Foi assim, ele me contou, que seguro pela presença do pai e de suas palavras, controlou o medo da travessia daquele grande oceano. Depois, já chegados ao Brasil, lembrava-se das cores vivas sob o sol forte e, de que ainda do navio recém atracado, viu o contraste maravilhoso do amarelo de grande cachos de bananas sobre as costas negras e fortes dos estivadores do porto. Esta foi  a primeira visão marcante que teve de nosso país: o dourado das frutas sobre o negro luzidio das costas dos carregadores, tudo sobre o sol forte e brilhante.

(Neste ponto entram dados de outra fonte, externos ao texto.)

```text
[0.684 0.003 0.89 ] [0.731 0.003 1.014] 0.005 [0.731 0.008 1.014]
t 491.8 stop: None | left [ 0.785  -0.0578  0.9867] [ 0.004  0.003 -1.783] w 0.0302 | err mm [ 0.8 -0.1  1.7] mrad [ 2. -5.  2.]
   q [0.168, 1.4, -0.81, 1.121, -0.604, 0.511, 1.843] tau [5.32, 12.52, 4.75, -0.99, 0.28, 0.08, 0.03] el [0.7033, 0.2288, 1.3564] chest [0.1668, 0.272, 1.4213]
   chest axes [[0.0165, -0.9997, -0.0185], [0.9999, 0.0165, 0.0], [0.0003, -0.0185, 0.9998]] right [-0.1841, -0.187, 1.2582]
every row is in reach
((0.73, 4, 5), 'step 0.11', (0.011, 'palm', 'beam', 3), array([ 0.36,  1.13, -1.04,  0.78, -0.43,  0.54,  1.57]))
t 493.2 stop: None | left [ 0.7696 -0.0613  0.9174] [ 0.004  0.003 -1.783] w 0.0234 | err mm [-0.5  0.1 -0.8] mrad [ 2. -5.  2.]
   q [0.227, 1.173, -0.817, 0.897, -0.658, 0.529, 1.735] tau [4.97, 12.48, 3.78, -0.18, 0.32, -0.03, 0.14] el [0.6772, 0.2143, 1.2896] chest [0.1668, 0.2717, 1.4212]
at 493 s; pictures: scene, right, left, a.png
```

Outras imagens viriam depois. A cidade de São Paulo nos anos cinquenta, suas casas, seu povo, o colégio onde estudou, as ruas, as lojas, os cheiros, os gostos, todas as visões e sensações que nos são tão marcantes quando somos criança, ainda mais em outro pais. Queria ter contado em um livro, ainda, um dos melhores momentos de sua infância brasileira. Aquele em que chegavam as cartas vindas da Itália, dos parentes que lá ficaram. O carteiro as entregava durante o dia, mas os que estavam em casa não as abriam. Esperavam pela noite com a alegre ansiedade da expectativa. Quando a família estava reunida, o pai abria as cartas e as lia em voz alta. Queria ter contado como era bom aquele momento em que reunidos aqui, a família encontrava-se com os de lá, e da tranquilizadora sensação das palavras iniciais de cada carta, que sempre começavam do mesmo modo: “Noi stiamo tutti bene” (estamos todos bem…).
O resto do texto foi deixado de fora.